The Wall Street Journal is reporting that a new Microsoft OS will support the ARM processors used in most smartphones and tablets. The report matches the rumours that Bloomberg dished up earlier today, with one new wrinkle: the Journal’s sources say the new OS won’t be out for at least another two years.
No kidding. Of course Microsoft has a new version of Windows coming out in 2012 or later. It’s called Windows 8.

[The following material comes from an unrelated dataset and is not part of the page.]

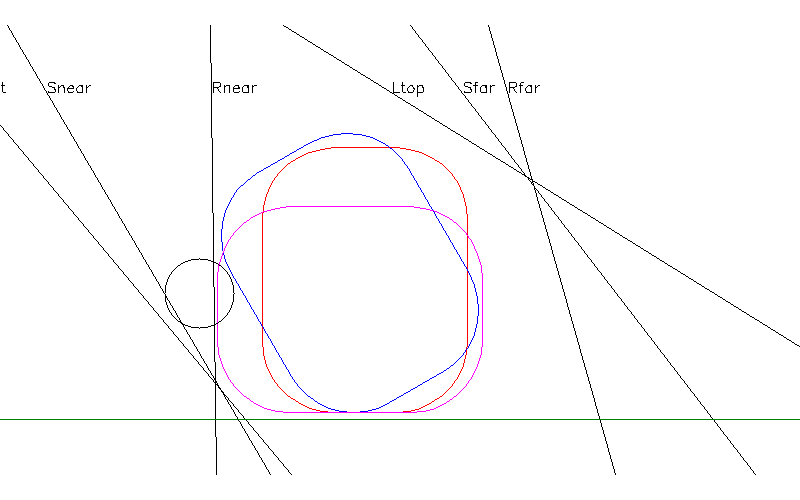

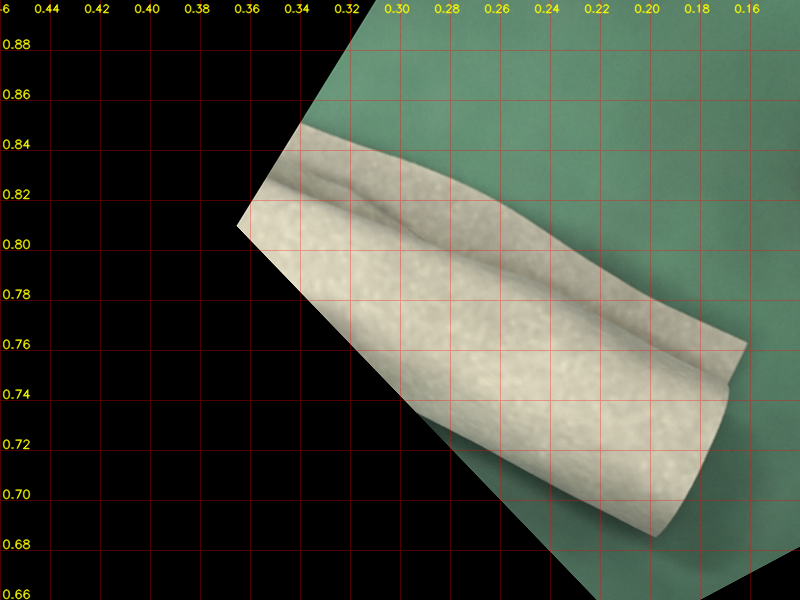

So maybe Windows 8 will support ARM. According to sources with knowledge of the plans for that OS, improving energy efficiency and battery life is a big focus of development for Windows 8. In addition, Microsoft did a lot of work breaking the core of Windows into components for recent releases of Windows Server (where IT administrators don’t always want to install every piece). That work could now be put to use creating a specialised version of the Windows desktop OS with limited features for ARM-based tablets.
That doesn’t change the fundamental problem with Microsoft’s tablet strategy: waiting for Windows 8 will also put Microsoft at least two years behind the iPad and the forthcoming crop of tablets running Android and other operating systems designed for mobile use. Two years is an eternity. During that time, every customer who buys a new hot tablet will be one less customer using a Windows PC.

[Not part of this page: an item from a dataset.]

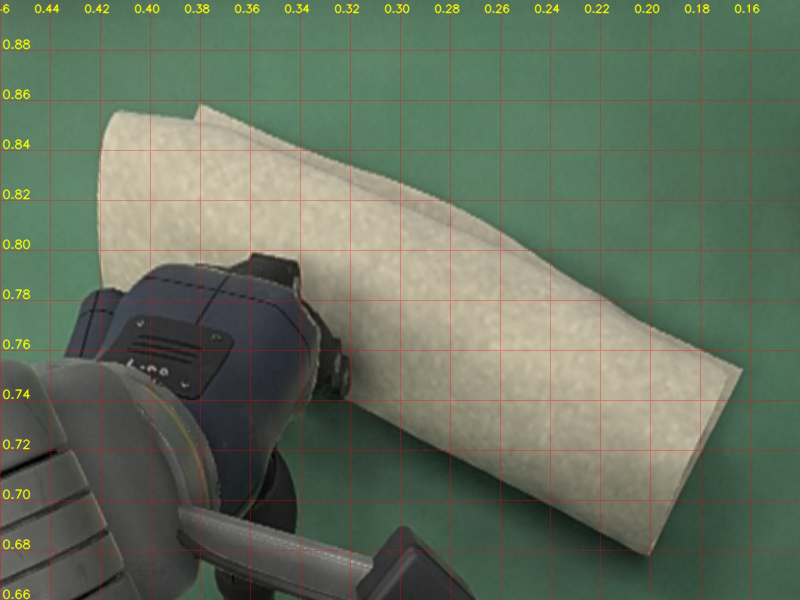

Plus, power management is only one piece of the puzzle. A successful tablet also has to be designed for finger-based touch screens and have a lot of touch-enabled apps.
A quicker, cheaper, and easier way to get into the tablet market would be to take an OS that already works on ARM processors and was designed for touch screens from the get-go, and move it into tablets. It’s called Windows Phone 7, and while it may be too late to help Microsoft in smartphones, it’s only a year behind the iPad.